If you look out the window of your car (or house) and see homeless people (or mobs) - that isn't inequality. If all the homeless people had houses or all the mobers a comfortable life, the amount of inequality would be about the same as it is now. Inequality as measured is all but undetectable in the real world. I have no idea how unequal I am to the people who I see every day - and none of my readers on HN do either unless they've spent a few hours poring over some very dry statistical compendiums.
The problem is much more likely that the link between productive work and reward has been completely severed for more than 40 years [0]. If being productive reliably led to being rewarded there would be many less problems. The people being rewarded aren't the people who are producing results. Go look at the late 60s and early 70s to figure out what changed.

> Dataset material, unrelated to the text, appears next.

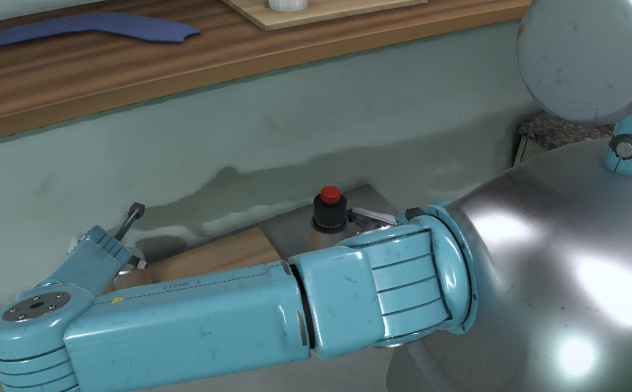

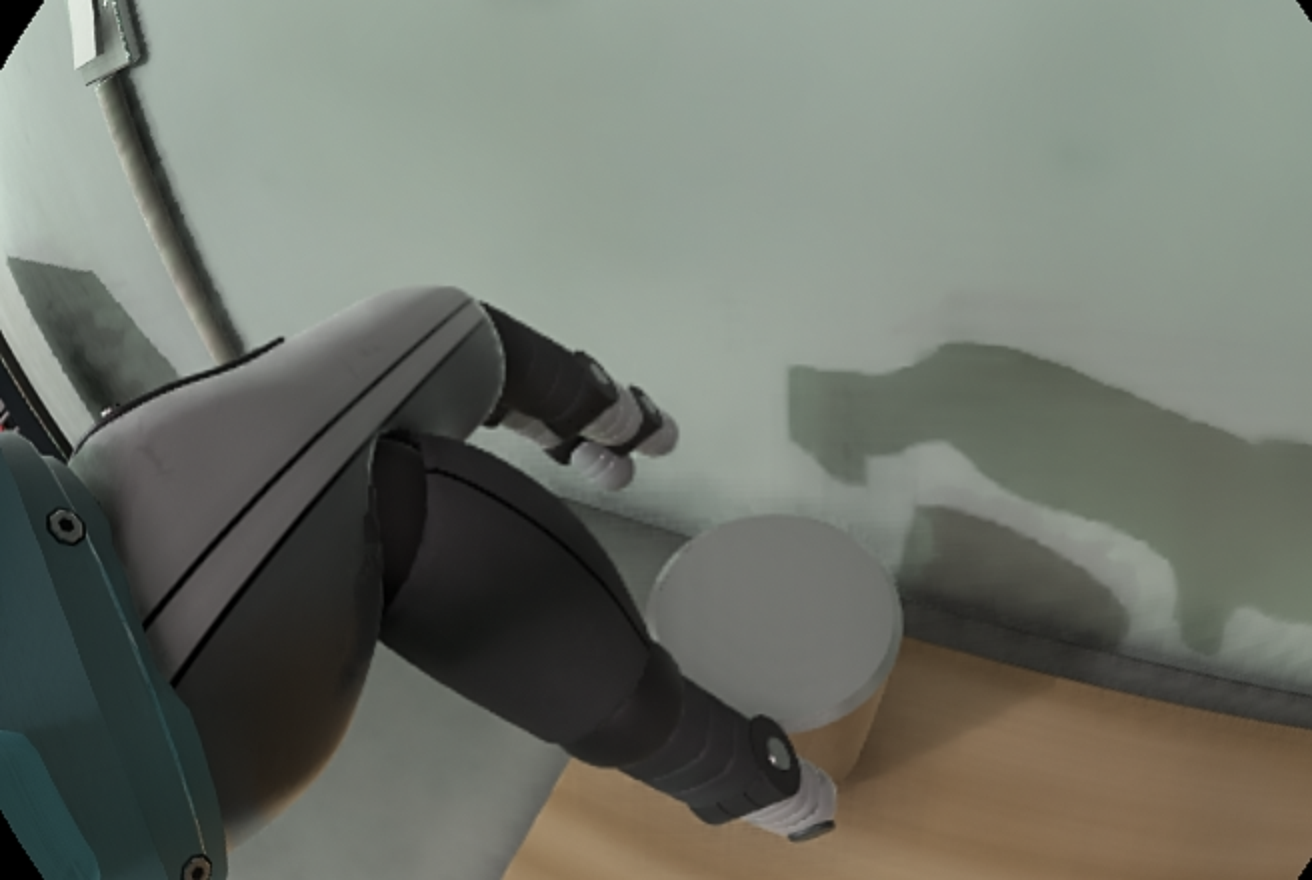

Slavery and drudgery are not what make work meaningful or meaningless.
>I think people need to learn some real expectations of what work means and perhaps to read Studs Turkel's Working before they get to complain about their cush white collar jobs being these horrible things.
As someone who's work in factories, grain elevators, grocery, retail, and currently work in software development I can tell you the meaningless of modern work is the same regardless of the drudgery involved. The fact you equate drudgery with meaningless work shows you have no clue as to how the working classes operate (being that I come from the working class I have some insights to impart here so I'll try to be patient with you). What makes work meaningless for the vast majority of humans is the total lack of control or the inability to perceive the end goal (ex. a factory assembler who'll never see the final product or that they have no say what the product should be or even if it's worthwhile to produce it).

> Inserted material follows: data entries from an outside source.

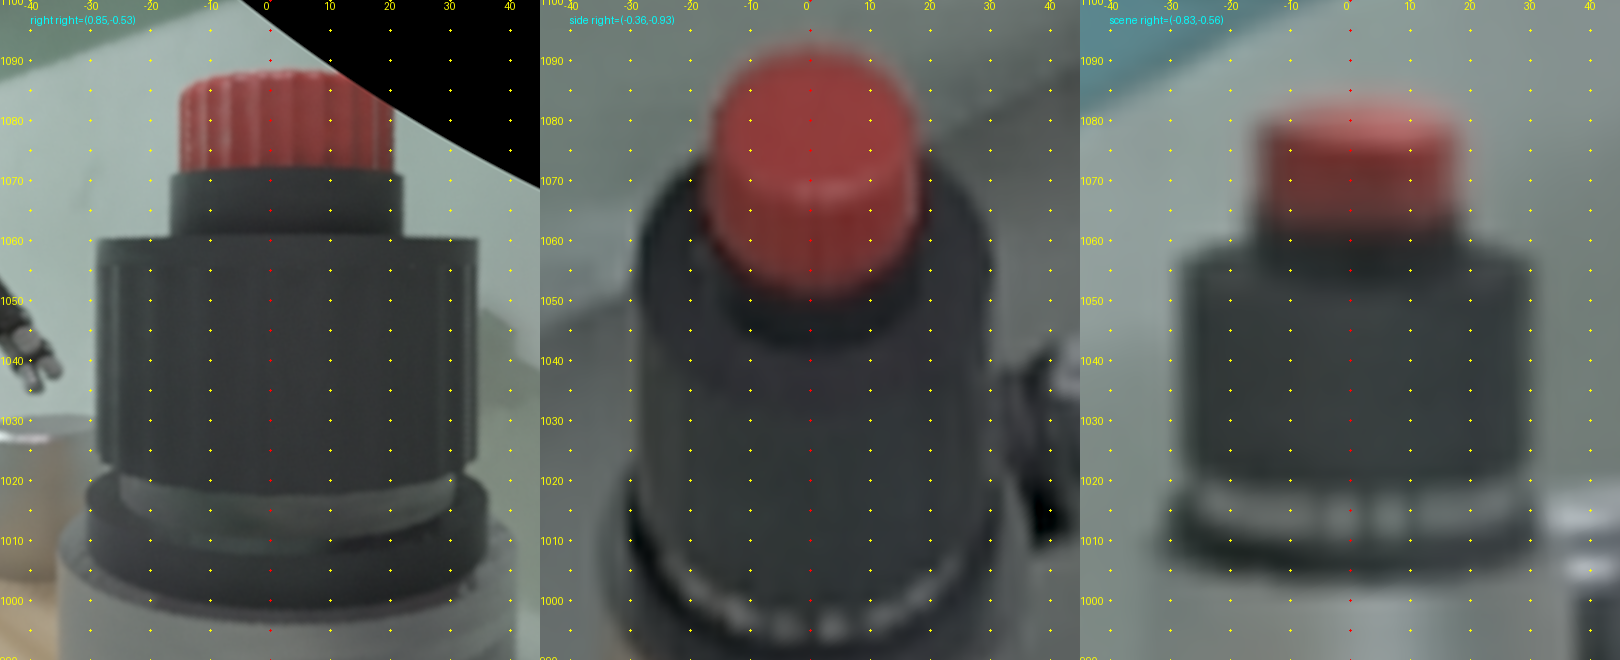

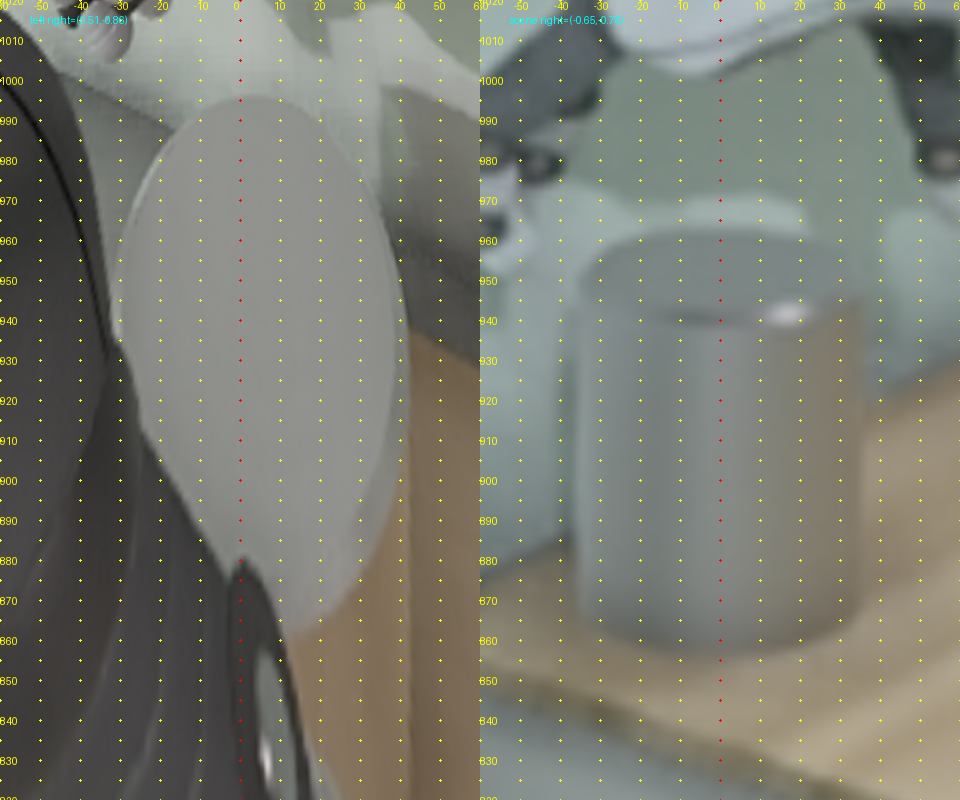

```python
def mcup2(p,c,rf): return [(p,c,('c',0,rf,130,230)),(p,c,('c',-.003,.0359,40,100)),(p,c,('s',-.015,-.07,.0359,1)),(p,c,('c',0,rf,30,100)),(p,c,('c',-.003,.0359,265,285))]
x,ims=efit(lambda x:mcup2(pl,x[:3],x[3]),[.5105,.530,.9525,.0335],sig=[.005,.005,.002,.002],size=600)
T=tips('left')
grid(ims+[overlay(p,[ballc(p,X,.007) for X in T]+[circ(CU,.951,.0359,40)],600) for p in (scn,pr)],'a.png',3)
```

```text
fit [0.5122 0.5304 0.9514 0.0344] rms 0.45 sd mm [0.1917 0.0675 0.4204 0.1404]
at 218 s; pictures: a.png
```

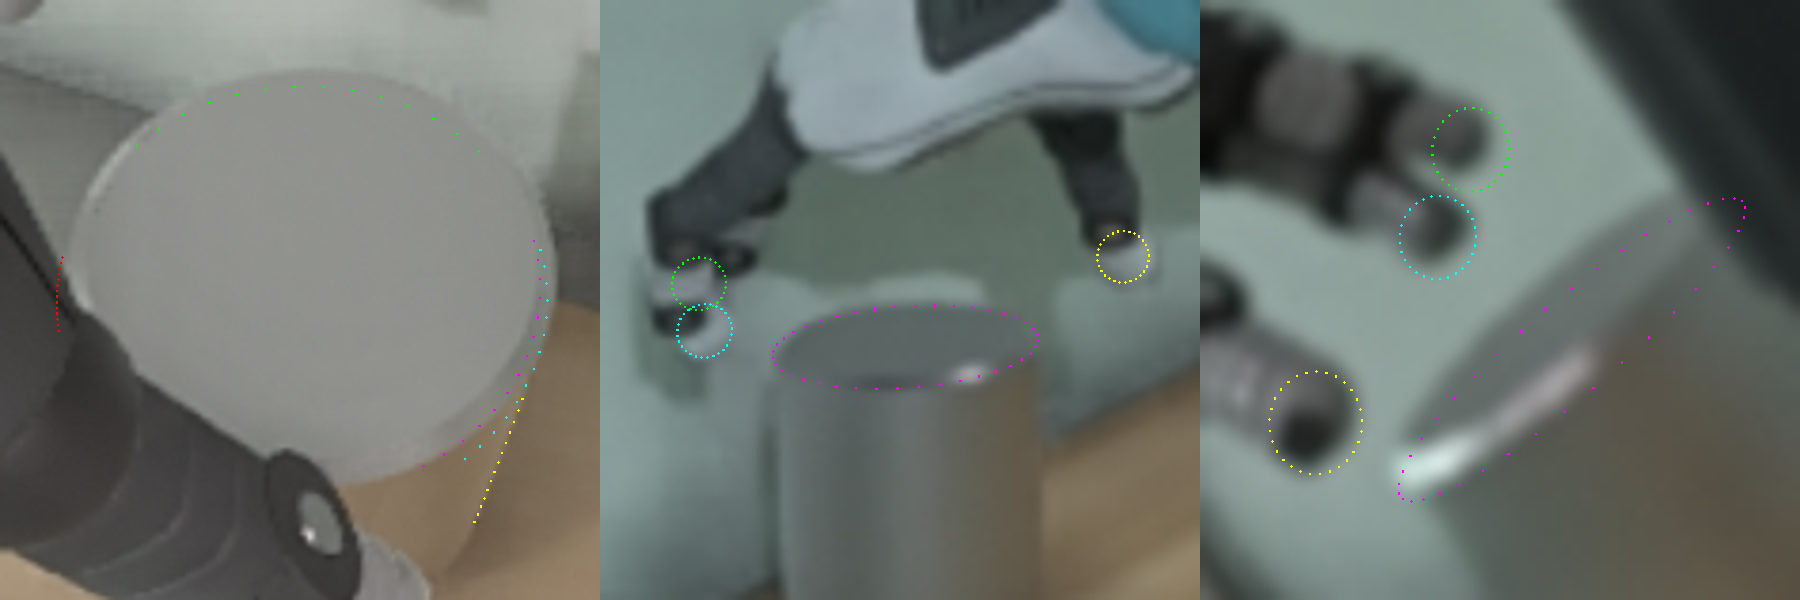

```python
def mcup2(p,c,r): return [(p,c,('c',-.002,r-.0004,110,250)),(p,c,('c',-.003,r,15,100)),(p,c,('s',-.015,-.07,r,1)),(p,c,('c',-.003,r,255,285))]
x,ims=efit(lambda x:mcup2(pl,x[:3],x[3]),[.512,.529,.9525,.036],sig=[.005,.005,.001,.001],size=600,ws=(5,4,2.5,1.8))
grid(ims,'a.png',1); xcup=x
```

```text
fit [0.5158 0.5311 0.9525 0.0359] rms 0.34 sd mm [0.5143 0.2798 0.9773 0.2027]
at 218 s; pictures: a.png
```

The lack of goals or any kind of connection to our work is what drives many people to quit or change jobs regardless of whether it's in an office or in a kitchen or on a factory line. Churn happens because people are intentionally left to be nothing more than trained animal in their task. Punch in, make quota, punch out. And repeat, forever. So, I'm not exactly sure what part of the physical comfort matters when the psychological deprivation weighs as hard as a herniated disk does on a laborer (I know both have similar impact thanks to my mother). And I can say that both physical and psychological pains and deprivations are hell from my own experiences. It's not to say that gilded cages aren't pretty but they're still cages.